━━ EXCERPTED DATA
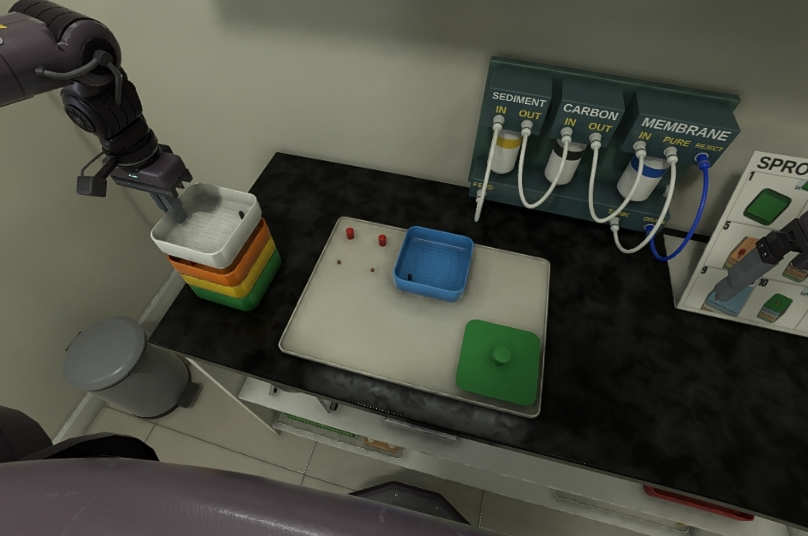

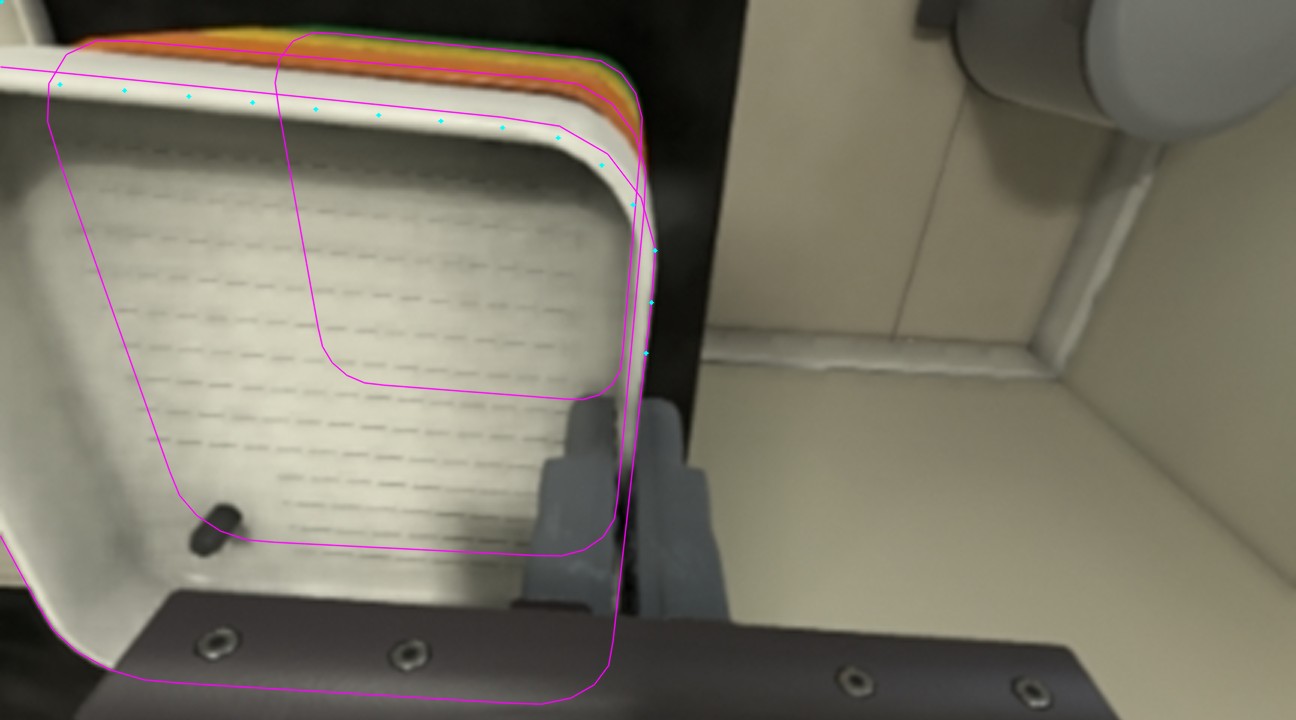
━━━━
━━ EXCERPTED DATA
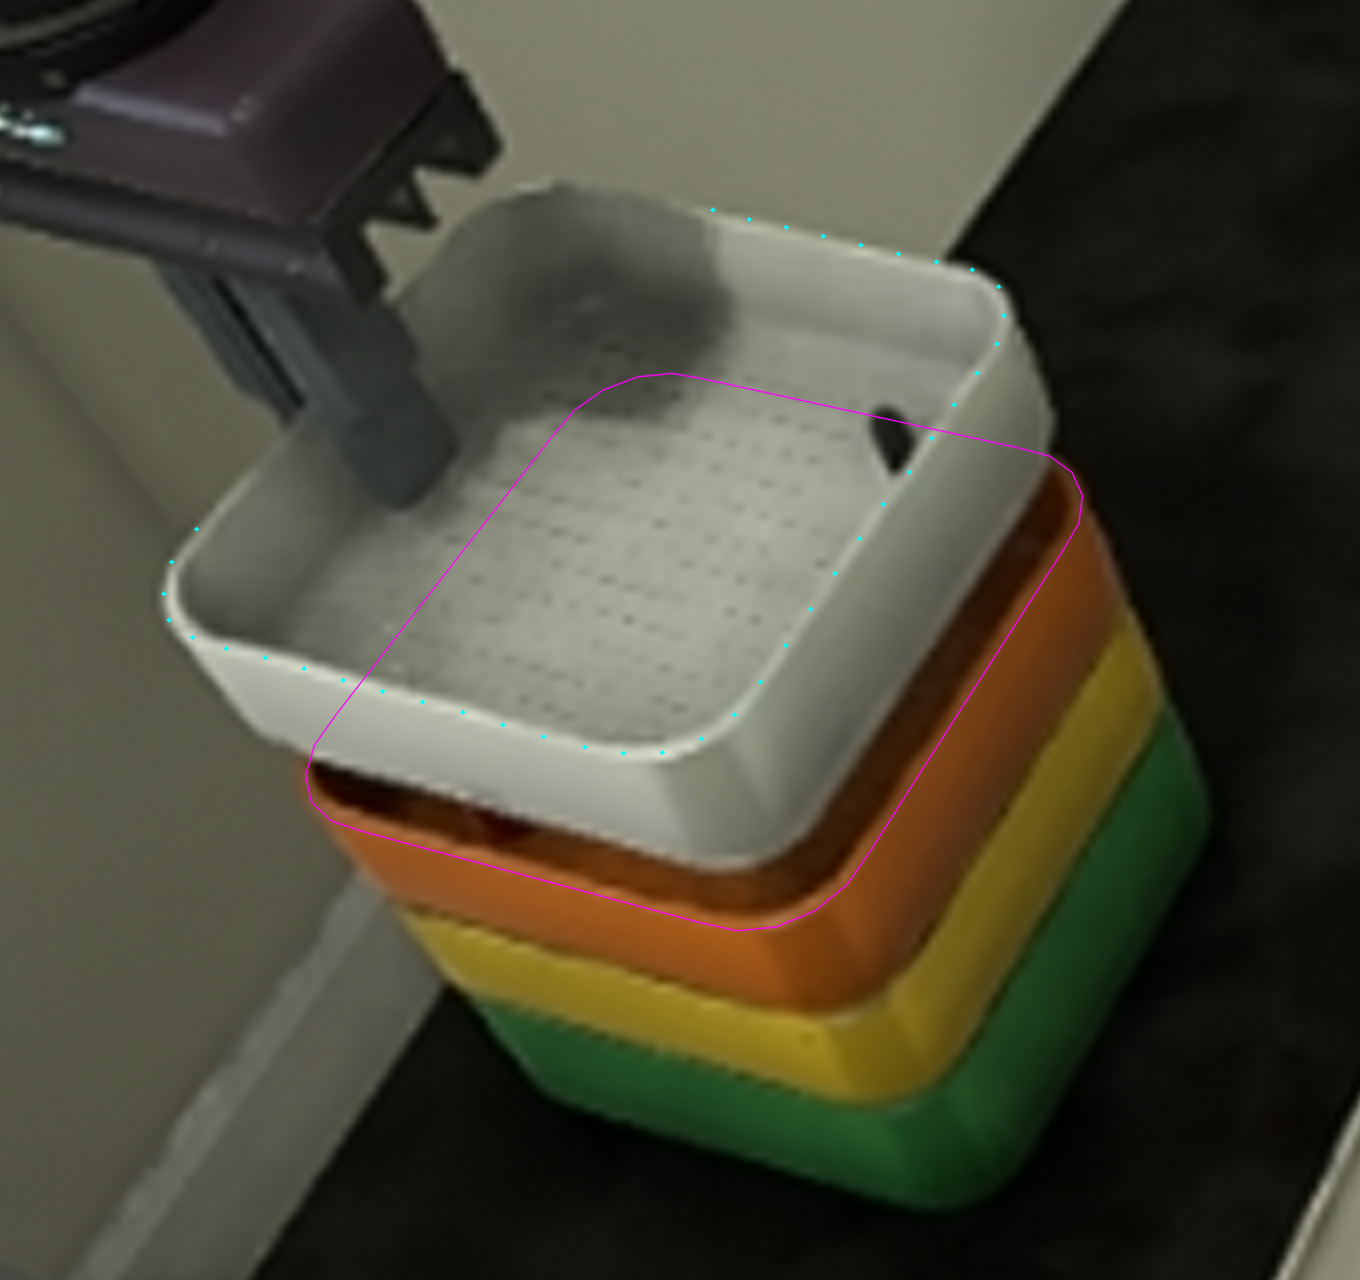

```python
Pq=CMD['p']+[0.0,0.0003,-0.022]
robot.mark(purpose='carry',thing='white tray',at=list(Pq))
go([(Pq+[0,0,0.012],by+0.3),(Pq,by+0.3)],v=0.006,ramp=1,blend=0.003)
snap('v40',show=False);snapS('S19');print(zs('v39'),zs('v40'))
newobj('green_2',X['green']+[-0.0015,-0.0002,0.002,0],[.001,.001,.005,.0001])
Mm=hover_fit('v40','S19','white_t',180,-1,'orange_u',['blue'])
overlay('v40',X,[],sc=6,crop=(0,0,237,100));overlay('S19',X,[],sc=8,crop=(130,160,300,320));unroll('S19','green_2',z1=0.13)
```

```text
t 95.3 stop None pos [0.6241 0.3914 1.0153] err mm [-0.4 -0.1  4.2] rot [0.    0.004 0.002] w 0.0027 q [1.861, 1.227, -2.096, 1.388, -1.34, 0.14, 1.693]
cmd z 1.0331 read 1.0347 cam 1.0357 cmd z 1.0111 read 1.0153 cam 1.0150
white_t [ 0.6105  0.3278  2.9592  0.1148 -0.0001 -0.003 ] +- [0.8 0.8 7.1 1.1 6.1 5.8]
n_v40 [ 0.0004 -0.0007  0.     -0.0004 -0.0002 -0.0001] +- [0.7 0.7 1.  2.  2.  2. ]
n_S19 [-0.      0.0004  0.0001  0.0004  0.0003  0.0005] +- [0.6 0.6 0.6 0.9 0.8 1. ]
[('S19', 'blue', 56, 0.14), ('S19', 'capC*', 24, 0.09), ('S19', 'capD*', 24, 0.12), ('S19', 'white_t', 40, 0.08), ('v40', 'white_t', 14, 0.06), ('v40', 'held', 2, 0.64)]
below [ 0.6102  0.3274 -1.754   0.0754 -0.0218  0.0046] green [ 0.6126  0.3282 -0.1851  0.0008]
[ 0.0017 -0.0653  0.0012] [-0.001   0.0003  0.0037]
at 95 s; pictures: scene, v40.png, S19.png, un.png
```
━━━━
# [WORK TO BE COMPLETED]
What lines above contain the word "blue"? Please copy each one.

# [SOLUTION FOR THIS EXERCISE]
Mm=hover_fit('v40','S19','white_t',180,-1,'orange_u',['blue'])
[('S19', 'blue', 56, 0.14), ('S19', 'capC*', 24, 0.09), ('S19', 'capD*', 24, 0.12), ('S19', 'white_t', 40, 0.08), ('v40', 'white_t', 14, 0.06), ('v40', 'held', 2, 0.64)]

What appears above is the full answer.